In the chapter of Children’s Health Issues in Historical Perspective, written by Mona Gleason, she investigated the ways Inspectors across British Columbian schools set up standards of health to discipline children that did not fit within the Western ideas of health.  The inspections carried out by teachers on children unfairly attacked the kids of different races, classes and locations. Her research was facilitated by University of British Columbia and used the Public Health Board of British Columbia’s reports to write the chapter. Even though the chapter seems a bit extreme when it claims that there was intentional pathologizing of those outside the health norms of white middle class British Columbians, the chapter is still useful in its application of using health as a historical lens. Rather than looking directly at the actual “healthiness” of children, the chapter rather illuminates the differences in personal experience and culture depending on people’s ethnicity, location and class, using the notions of health.  For example, a Chinese child from Armstrong, British Columbia did not meet the health standards in place because of the time she spent working before school, thus coming to school unclean.[1]
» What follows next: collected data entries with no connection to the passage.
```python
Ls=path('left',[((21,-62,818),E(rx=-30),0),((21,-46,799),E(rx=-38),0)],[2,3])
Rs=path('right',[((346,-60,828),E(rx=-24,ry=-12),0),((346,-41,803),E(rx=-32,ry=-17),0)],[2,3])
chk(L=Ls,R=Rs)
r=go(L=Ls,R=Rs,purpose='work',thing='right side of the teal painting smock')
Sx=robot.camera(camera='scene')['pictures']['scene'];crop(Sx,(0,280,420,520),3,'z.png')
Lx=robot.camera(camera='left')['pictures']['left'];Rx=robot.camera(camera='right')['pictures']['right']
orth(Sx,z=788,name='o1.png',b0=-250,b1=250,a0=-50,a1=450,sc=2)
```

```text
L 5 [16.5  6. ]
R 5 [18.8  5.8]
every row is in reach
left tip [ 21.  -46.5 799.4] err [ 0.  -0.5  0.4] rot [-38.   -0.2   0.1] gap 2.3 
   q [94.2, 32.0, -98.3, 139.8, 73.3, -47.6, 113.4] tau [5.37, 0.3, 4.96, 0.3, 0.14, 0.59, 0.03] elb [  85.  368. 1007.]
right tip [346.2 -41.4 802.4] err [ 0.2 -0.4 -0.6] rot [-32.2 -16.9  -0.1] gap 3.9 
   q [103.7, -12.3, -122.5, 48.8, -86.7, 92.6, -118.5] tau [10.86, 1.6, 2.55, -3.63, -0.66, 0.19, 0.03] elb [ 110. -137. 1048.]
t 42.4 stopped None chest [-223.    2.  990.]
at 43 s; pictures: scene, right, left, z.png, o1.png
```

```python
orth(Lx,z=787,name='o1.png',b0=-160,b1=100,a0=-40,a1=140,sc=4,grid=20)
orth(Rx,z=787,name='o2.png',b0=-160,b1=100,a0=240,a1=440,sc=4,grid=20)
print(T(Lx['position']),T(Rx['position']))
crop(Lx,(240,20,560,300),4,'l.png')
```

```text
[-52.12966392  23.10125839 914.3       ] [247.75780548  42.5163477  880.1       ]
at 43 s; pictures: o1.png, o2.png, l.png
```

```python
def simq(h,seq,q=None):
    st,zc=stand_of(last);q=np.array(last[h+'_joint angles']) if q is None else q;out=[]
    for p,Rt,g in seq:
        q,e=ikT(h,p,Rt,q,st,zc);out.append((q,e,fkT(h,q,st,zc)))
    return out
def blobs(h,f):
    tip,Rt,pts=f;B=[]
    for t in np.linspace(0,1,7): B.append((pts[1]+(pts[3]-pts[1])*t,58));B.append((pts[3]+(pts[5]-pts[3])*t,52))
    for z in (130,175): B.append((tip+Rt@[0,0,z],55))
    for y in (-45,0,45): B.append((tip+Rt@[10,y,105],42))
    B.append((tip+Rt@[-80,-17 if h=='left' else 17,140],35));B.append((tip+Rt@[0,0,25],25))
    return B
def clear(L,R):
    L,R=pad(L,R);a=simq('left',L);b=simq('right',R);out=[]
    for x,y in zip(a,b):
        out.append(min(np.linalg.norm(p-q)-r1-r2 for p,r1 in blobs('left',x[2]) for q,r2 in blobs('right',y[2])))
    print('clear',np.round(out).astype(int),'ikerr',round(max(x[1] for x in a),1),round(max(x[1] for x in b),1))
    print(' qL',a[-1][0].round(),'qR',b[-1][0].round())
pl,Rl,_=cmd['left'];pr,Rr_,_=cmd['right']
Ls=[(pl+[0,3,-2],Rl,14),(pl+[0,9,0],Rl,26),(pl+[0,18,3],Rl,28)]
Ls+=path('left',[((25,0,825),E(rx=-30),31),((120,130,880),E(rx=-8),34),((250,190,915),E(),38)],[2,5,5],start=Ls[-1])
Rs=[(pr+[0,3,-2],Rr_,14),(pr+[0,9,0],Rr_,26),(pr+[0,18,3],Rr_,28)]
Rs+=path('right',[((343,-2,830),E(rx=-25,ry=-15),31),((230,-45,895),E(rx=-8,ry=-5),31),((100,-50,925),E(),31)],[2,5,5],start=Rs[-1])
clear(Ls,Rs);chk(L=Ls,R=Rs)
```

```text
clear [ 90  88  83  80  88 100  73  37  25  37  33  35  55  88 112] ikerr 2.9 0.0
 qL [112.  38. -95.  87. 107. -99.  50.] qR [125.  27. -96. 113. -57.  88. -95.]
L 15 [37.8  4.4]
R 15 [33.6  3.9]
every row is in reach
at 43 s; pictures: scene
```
In Myra Rutherdale’s chapter in Children’s Health Issues in Historical Perspective, she focuses on many of the similar ideas about health, however looking at how Western ideals in Northern Aboriginal communities were used to intervene in Aboriginal lives and create good health habits by reshaping Aboriginal children.  “Children and their bodies stood at the centre of the battled waged with Native people over the regimes and rituals.”[2]  Through the help of the University of Saskatchewan, Rutherdale relied heavily on the testimonies of newcomers that were entering many of these northern communities to help with perceived health problems.  In the context of Canadian Aboriginal history, it is hard to imagine the number of levels of discrimination and attempts to “culture” Native children.  Health became another avenue of this “assimilating” taken in order to make Native people adopt Western ways.

In Health Promotion in the Hutterite Community and the Ethnocentricity of Empowerment, the authors focus in on the struggle to find ways to implement healthy living techniques for Hutterites in way that is culturally specific to them. Considering their different modes of life, the authors take a historical look at the views of health and empowerment in Hutterite communities.  In this article, the authors illuminate that health in Hutterite communities is much different where it is not appropriate to pray for good health and death or disability are not a motive to leading healthy lives because there is little fear associated with these factors due to their religious beliefs.[3]  Understanding health from the Hutterite perspective shows the Hutterian culture and ways of thinking.

 

Bibliography

 

[1] Gleason, Mona. “School Medical Inspection and ‘Healthy’ Children in British Columbia, 1890-1930,” in Krasnick Warsh and Strong-Boag (Eds.), Children’s Health Issues in Historical Perspective, Waterloo, WLU Press, 2005: 298.

[2] Rutherdale, Myrna “Children, Health, and Hygiene in Norther Canadian Communities,” in Krasnick Warsh and Strong-Boag (Eds.), Children’s Health Issues in Historical Perspective, Waterloo, WLU Press, 2005: 320.

[3] Brunt, J.Howard, Elizabeth Lindsey, and Jennifer Hopkinson. “Health Promotion in the Hutterite    Community and the Ethnocentricity of Empowerment.” Canadian Journal of Nursing Research 29, no. 1 (1997): 24.